Mit der vorliegenden Revision des Gesetzes zur Grund- und Weiterbildung wird das Anliegen der Motion Müri und Mitmotionär*innen vom 22. Juni 2021 umgesetzt. Der Rücklagenfond der Überschüsse aus Betriebsüberschüssen der nicht kantonalisierten Berufsfachschulen wird von 10% auf 30% der Schulbetriebskosten erhöht. Dies ermöglicht eine Glättung der jährlichen Wohnortsbeiträge der Gemeinden an die Berufsbildung, was von Seiten der Gemeinden aber auch der Schulen begrüsst wird.

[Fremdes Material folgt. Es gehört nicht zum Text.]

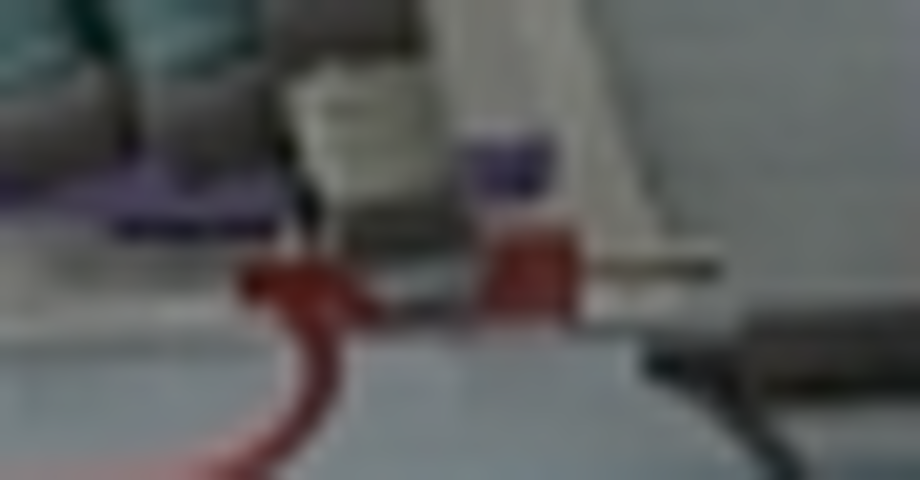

«Wir unterstützen die neue Bestimmung zur Schaffung eines beruflichen Integrationsangebot für spätimmigrierte Menschen. Es kommt immer wieder vor, dass Personen zuwandern ohne Berufsabschluss und die bereits zu alt sind, um in die Kantonale Schule für Berufsbildung einzutreten. Ein bedarfsgerechtes Angebot wie z.B. das Pilotprojekt INVOL ist wichtig und sinnvoll. Die Resultate beziehungsweise Erfolgsquoten dieses Projektes sind gut. Von einer solchen Verstetigung und Ausweitung profitieren längerfristig nicht nur die Betroffenen, sondern auch die Gesellschaft und die Wirtschaft. Ebenfalls begrüssen wir die neuen Bestimmungen zur Förderung von Begabten Lernenden an Berufsfachschulen, insbesondere auch im Bereich Musik.

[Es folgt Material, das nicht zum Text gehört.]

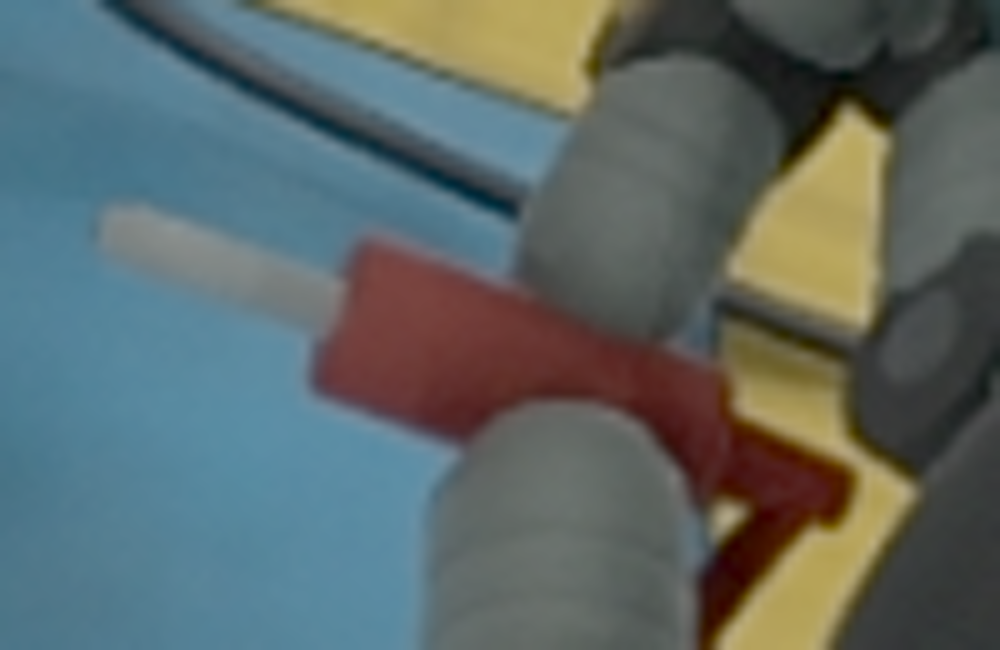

Die flexibilisierte Berechnung der Beiträge des Kantons an die nicht kantonalisierten Berufsschulen, die sogenannte Pflichtlektionenpauschale, ermöglicht neben dem klassischen Unterricht auch zeit- und ortsunabhängiges Lernen. Aus unserer Sicht wäre bei der Berechnung der Pauschale wichtig, die höheren Kosten der EBA-Lernenden, welche in kleinen Klassen unterrichtet werden, durch einen angemessenen Zuschlag auszugleichen. Bei den Bestimmungen zum Datenschutz muss gewährleistet sein, dass ein sinnvoller Datenaustausch mit den OdA’s (z.B. für Diplomfeiern) und ggf. auch der Volksschule (z.B. Check S3) möglich ist», heisst es in der Medienmitteilung weiter.